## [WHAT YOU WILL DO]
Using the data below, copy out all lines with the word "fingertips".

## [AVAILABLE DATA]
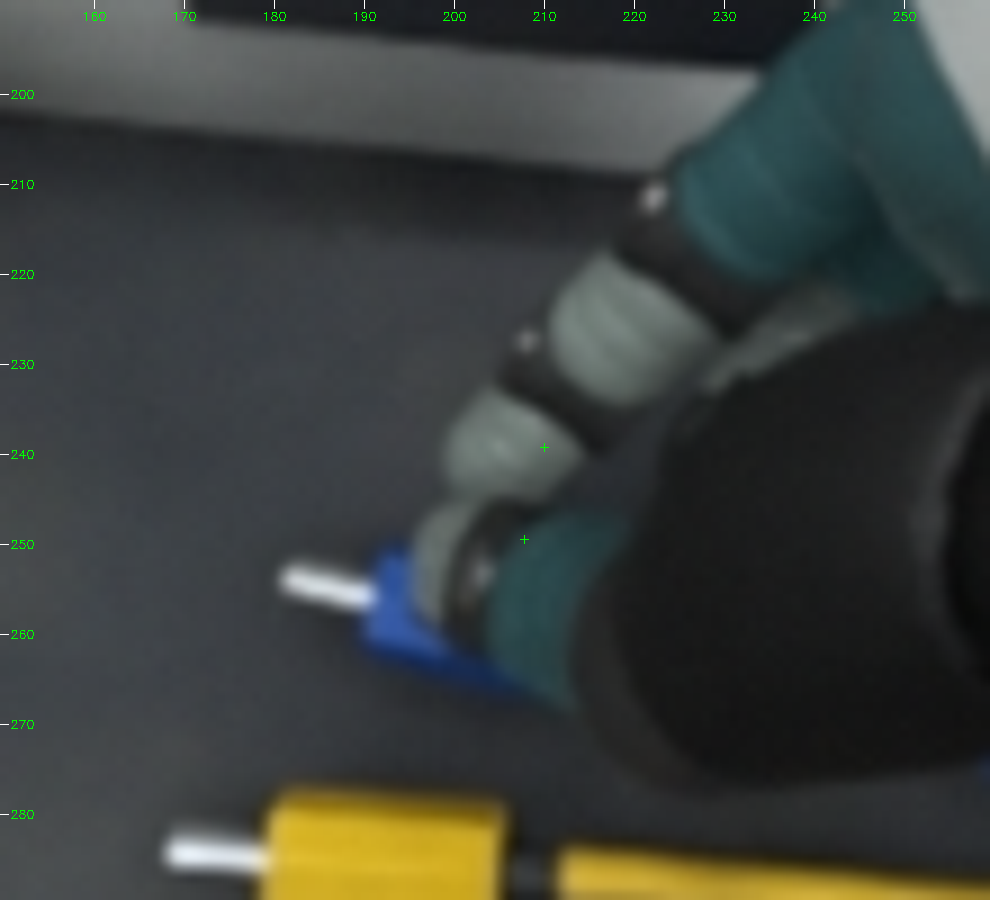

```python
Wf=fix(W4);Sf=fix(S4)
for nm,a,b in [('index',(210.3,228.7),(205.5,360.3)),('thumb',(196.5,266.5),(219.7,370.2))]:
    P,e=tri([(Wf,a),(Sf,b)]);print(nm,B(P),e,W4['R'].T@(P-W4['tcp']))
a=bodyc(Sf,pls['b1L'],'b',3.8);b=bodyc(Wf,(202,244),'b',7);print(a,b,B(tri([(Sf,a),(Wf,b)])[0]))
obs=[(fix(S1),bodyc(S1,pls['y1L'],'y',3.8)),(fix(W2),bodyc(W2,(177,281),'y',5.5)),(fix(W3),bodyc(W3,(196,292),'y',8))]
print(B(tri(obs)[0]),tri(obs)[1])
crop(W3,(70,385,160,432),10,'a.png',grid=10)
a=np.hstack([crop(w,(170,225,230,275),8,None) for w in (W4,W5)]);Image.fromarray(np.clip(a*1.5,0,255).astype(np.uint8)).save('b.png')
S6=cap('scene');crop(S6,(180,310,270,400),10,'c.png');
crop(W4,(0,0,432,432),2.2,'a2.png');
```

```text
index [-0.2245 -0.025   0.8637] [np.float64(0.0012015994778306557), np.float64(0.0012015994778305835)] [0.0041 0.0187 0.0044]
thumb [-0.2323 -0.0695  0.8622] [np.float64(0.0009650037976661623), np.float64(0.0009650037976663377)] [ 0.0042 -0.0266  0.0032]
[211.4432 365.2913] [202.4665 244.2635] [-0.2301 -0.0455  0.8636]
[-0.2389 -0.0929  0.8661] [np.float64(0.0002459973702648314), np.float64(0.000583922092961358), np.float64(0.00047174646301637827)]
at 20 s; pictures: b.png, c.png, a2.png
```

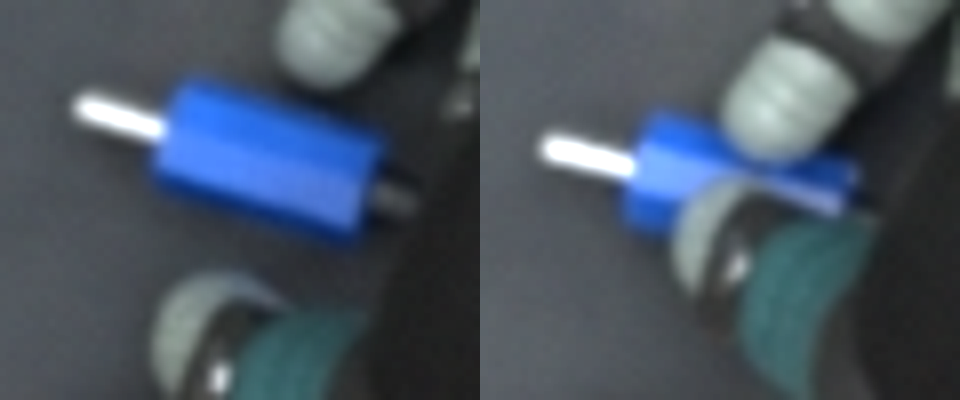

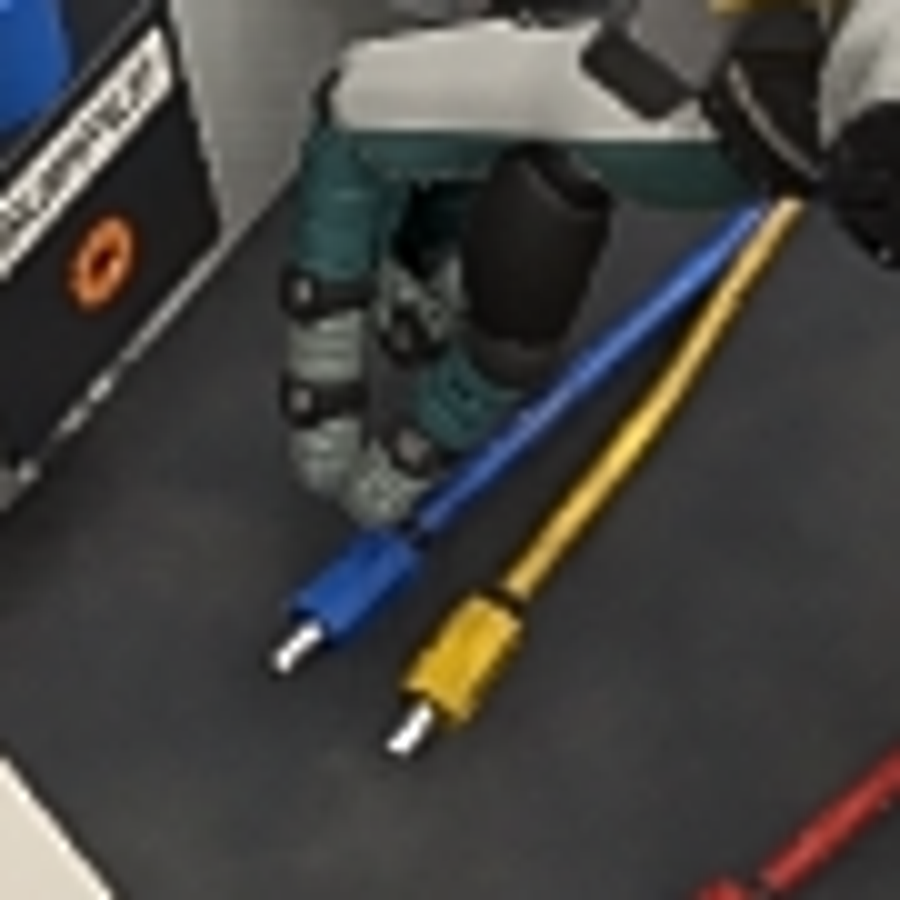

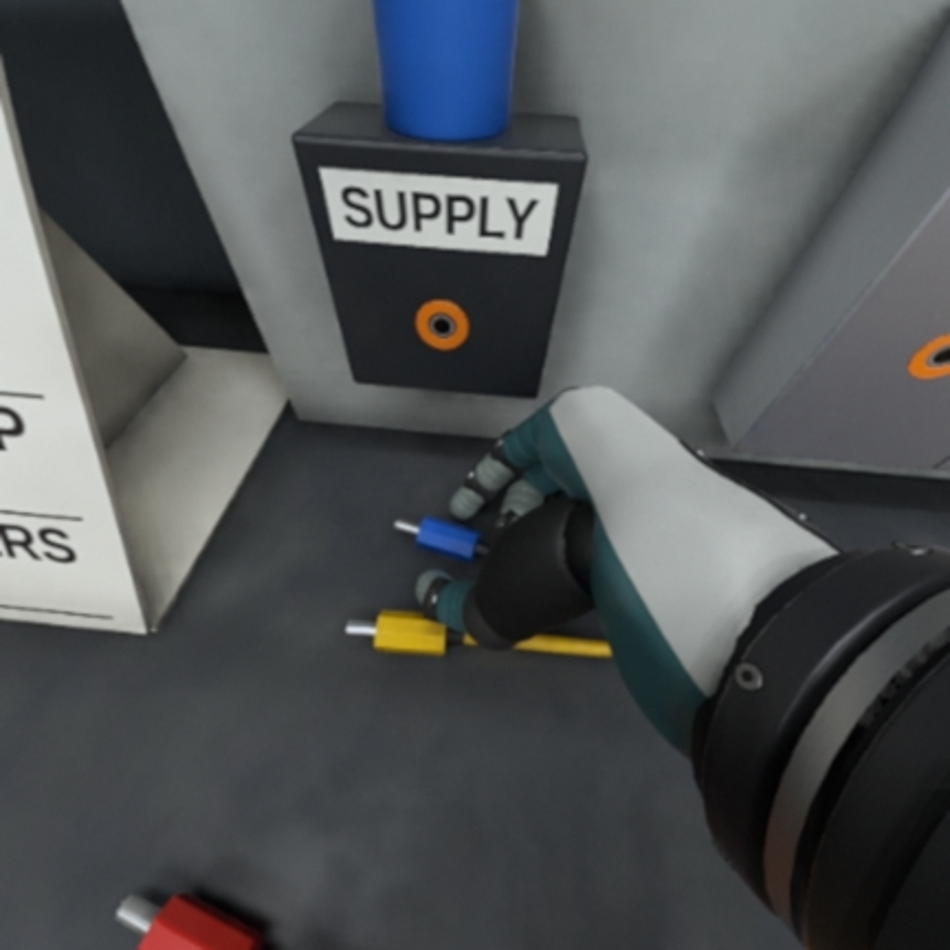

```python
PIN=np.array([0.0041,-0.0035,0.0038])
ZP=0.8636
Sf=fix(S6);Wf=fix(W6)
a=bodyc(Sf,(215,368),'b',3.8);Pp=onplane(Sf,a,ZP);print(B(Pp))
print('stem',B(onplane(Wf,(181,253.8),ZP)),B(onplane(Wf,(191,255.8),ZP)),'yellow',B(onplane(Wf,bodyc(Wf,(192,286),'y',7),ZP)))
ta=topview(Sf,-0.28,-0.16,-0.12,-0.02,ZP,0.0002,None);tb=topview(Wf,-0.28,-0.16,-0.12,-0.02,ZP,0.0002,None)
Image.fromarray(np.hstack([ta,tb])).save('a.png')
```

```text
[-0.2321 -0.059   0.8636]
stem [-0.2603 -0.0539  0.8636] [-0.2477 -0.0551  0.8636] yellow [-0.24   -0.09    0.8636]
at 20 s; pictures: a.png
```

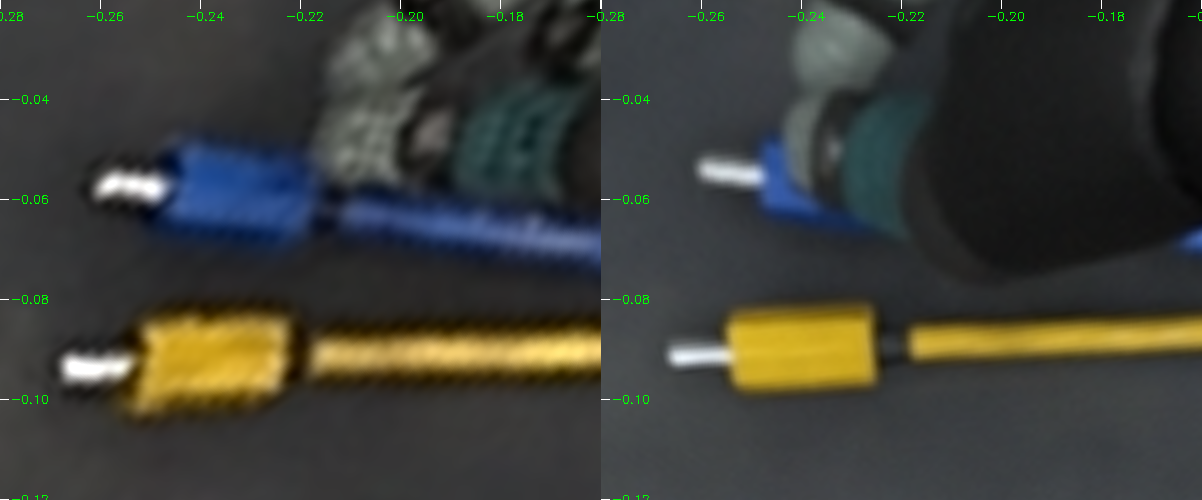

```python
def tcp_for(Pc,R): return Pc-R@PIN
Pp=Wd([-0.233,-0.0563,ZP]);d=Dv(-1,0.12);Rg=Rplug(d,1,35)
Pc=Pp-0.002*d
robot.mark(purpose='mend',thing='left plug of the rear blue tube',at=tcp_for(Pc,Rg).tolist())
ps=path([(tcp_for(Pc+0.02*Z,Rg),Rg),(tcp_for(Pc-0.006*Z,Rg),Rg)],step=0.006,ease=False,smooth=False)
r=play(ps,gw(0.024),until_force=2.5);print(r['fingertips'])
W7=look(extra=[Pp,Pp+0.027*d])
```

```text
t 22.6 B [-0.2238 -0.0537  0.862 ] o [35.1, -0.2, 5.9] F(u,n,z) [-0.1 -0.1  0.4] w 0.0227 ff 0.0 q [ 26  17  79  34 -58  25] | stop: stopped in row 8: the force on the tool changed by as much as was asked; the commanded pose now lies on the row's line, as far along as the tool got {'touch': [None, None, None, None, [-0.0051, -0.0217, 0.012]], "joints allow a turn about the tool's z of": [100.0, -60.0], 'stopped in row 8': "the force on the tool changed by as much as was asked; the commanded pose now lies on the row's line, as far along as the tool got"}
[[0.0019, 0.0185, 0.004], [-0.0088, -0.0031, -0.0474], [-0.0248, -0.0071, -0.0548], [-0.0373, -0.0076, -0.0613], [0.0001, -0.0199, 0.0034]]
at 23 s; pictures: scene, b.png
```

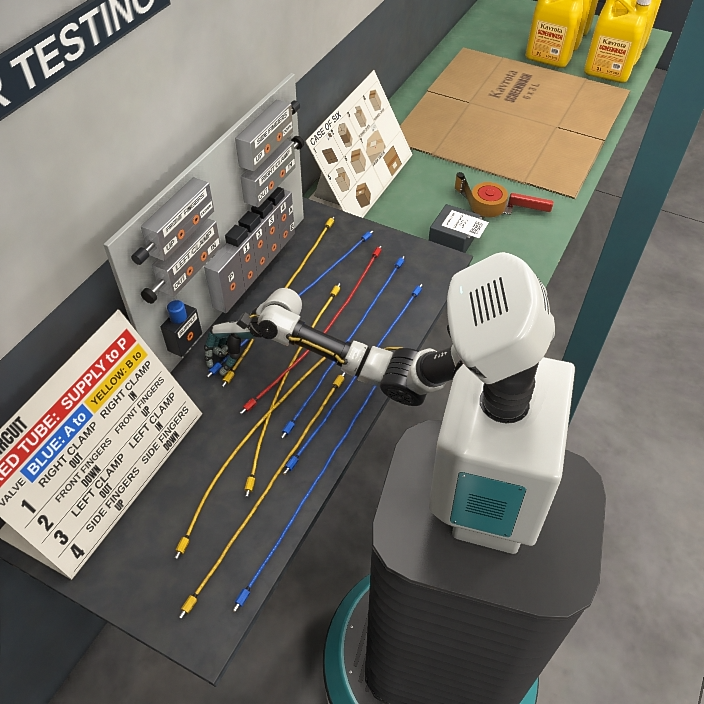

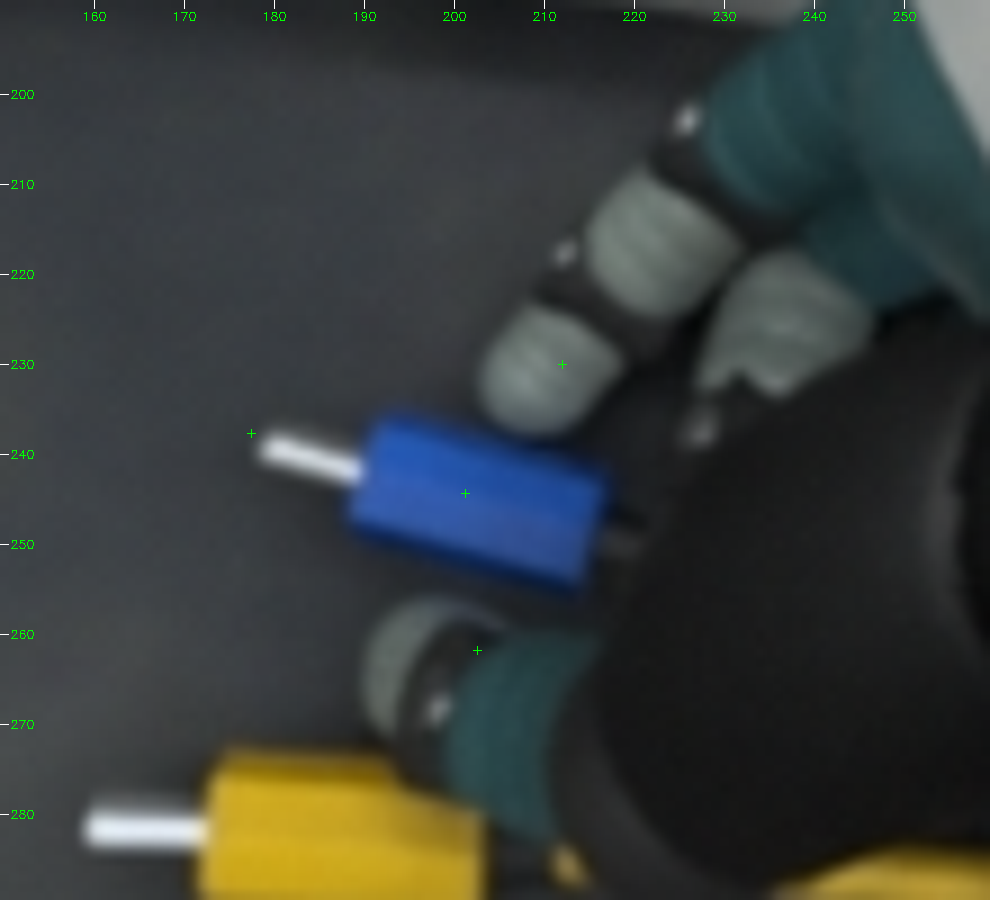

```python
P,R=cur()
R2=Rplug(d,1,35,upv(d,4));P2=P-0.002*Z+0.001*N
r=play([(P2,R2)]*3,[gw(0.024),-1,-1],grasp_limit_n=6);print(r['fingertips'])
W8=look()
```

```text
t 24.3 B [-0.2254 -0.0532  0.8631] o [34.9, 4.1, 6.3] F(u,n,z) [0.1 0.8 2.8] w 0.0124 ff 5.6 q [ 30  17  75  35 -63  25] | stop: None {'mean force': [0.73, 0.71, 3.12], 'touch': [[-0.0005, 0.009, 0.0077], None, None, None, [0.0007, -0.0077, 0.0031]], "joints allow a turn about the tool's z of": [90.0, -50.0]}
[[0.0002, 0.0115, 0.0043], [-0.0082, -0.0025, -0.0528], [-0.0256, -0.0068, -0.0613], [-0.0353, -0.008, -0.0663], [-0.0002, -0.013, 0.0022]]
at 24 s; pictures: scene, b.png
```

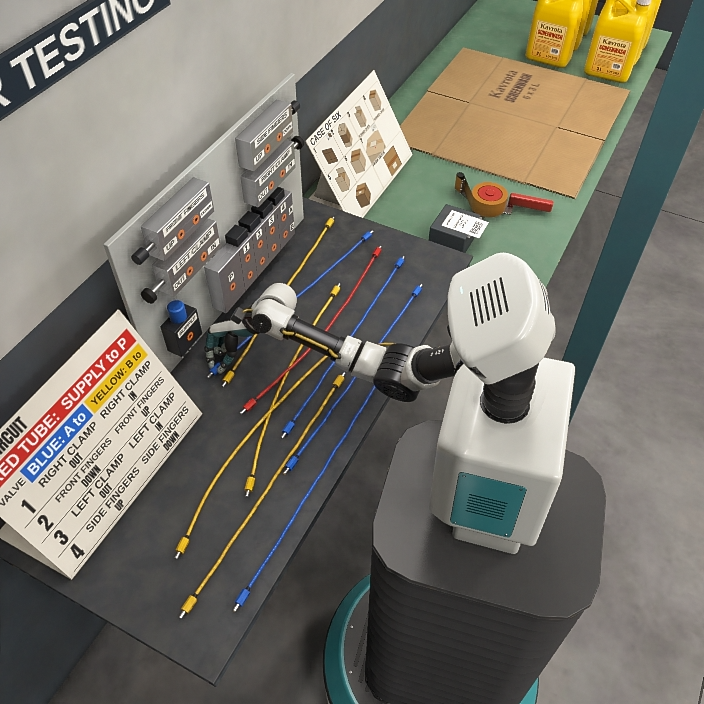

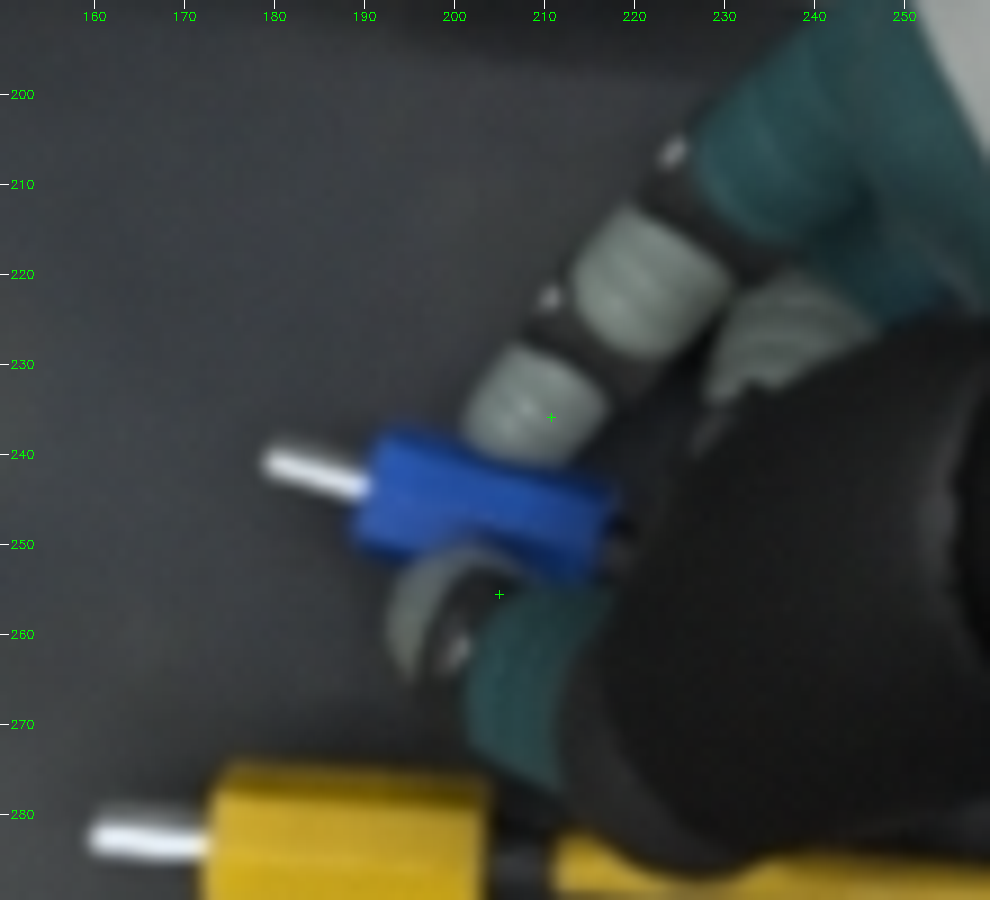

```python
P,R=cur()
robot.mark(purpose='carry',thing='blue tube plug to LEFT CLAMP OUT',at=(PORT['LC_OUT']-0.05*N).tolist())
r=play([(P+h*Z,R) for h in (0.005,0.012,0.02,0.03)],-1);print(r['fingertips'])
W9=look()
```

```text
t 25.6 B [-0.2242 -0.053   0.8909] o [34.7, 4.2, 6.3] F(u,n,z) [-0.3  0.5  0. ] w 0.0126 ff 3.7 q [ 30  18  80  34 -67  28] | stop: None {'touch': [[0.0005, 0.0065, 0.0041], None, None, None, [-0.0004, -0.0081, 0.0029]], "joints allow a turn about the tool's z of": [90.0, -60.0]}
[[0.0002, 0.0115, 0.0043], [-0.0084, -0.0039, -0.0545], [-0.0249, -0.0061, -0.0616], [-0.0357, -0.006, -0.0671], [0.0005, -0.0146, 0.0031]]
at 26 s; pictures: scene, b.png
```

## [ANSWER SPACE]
r=play(ps,gw(0.024),until_force=2.5);print(r['fingertips'])
r=play([(P2,R2)]*3,[gw(0.024),-1,-1],grasp_limit_n=6);print(r['fingertips'])
r=play([(P+h*Z,R) for h in (0.005,0.012,0.02,0.03)],-1);print(r['fingertips'])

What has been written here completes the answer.